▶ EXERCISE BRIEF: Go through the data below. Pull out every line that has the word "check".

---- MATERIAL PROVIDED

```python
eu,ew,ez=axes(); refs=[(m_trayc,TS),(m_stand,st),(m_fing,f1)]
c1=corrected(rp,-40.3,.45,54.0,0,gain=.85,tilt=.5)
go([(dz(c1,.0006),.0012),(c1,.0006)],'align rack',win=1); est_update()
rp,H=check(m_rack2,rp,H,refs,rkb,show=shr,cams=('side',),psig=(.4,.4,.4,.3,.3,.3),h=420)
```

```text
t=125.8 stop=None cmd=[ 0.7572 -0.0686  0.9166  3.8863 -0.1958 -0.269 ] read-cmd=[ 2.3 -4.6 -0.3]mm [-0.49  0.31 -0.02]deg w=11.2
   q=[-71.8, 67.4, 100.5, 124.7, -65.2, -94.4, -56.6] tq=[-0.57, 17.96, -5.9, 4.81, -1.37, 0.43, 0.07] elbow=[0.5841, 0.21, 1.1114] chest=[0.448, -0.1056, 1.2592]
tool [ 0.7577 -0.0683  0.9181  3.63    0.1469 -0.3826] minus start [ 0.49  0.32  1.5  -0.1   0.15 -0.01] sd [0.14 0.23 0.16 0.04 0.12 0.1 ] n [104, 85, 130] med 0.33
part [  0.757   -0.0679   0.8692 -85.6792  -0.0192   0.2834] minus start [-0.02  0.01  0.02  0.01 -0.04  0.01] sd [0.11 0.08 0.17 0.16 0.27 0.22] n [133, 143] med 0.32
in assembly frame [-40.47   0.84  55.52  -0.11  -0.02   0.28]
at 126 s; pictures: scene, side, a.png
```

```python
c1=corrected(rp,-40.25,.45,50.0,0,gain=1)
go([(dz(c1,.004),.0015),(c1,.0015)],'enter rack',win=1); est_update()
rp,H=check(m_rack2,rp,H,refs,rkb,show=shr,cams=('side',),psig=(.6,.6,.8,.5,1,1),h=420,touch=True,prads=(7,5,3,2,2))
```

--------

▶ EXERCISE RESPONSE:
rp,H=check(m_rack2,rp,H,refs,rkb,show=shr,cams=('side',),psig=(.4,.4,.4,.3,.3,.3),h=420)
rp,H=check(m_rack2,rp,H,refs,rkb,show=shr,cams=('side',),psig=(.6,.6,.8,.5,1,1),h=420,touch=True,prads=(7,5,3,2,2))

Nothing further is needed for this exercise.